We started educating on the trauma of maternal separation that the infant and the mother will be forced to endure when separated. More people started listening, including foster parents and adoptive parents who were parenting children who suffered from separation trauma. They were living it – and they validated what we were saying.
We were proving that this was not just ‘one’ agency, ‘one’ attorney or ‘just that’ adoption professional and people were listening and seeing that we were right.
Have you ever had to pivot?
For many years before suffering the unnecessary loss of my child via an unnecessary infant adoption I always wondered “What is my purpose.”
This profound loss of my precious child, caused the person I used to be die.
I had to do something about it – or it was going to kill me. It nearly did on many occasions, too many to count.

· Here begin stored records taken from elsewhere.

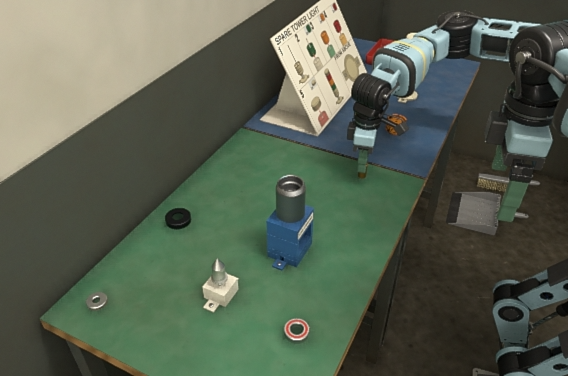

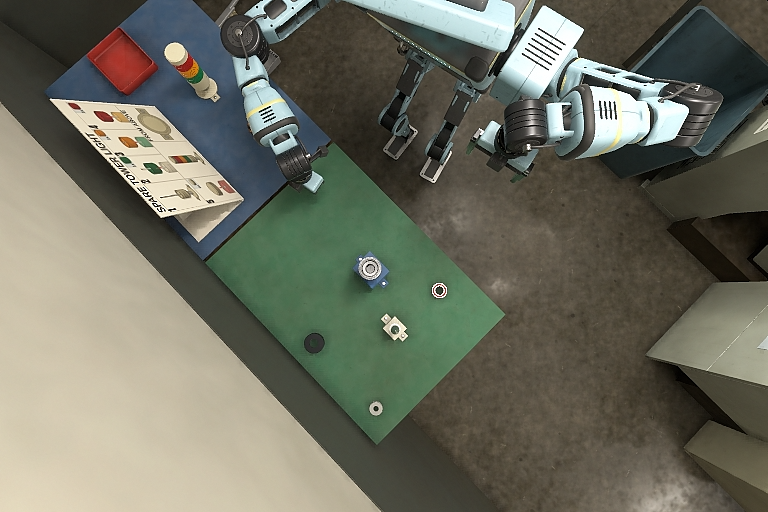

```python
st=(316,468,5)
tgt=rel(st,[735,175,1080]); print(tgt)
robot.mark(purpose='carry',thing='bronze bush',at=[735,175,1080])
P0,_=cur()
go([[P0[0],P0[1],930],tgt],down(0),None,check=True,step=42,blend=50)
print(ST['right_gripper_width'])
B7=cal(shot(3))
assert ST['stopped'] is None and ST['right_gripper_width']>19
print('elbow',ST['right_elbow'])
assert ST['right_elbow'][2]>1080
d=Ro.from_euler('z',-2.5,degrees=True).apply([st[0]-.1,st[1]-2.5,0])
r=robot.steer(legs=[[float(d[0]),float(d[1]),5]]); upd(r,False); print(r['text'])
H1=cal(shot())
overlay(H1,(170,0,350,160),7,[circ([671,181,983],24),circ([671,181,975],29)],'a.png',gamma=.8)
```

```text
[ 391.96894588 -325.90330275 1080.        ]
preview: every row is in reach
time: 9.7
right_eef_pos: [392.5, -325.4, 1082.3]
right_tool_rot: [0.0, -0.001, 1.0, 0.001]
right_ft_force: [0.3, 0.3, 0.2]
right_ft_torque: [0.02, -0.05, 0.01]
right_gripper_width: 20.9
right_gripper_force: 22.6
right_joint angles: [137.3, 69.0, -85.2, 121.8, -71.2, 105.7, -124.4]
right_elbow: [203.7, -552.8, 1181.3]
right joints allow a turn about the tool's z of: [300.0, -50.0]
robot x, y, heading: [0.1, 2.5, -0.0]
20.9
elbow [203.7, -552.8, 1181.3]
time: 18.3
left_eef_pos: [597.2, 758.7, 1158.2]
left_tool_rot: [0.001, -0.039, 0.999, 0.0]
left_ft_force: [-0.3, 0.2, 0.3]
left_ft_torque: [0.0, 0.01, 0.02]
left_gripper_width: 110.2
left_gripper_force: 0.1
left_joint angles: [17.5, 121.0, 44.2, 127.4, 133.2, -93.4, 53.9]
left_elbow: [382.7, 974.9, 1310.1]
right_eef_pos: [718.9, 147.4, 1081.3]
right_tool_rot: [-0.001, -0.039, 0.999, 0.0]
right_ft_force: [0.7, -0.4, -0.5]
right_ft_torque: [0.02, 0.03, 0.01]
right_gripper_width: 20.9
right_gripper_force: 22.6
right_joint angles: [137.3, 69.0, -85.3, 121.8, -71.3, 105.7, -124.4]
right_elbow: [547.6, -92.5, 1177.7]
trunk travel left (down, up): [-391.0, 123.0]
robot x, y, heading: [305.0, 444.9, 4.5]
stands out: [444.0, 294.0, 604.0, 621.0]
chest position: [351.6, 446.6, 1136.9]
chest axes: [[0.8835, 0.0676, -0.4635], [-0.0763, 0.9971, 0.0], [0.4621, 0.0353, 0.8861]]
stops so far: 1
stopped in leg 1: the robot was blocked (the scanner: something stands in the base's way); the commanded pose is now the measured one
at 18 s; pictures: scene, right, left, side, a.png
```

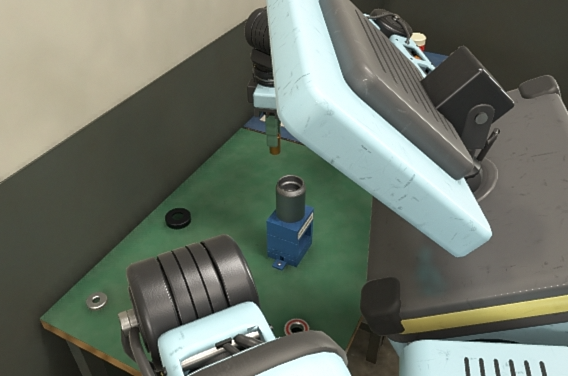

I knew that sitting in a support group talking about my story over and over and over again was not going to fix it. It wasn’t going to change what had been done – what I did to us.
The trajectory of my life was drastically changed.
I was a good mom, a good person and I always treated people the way I wanted to be treated.
I still am and still do these things.
But I also had to evolve into this new person.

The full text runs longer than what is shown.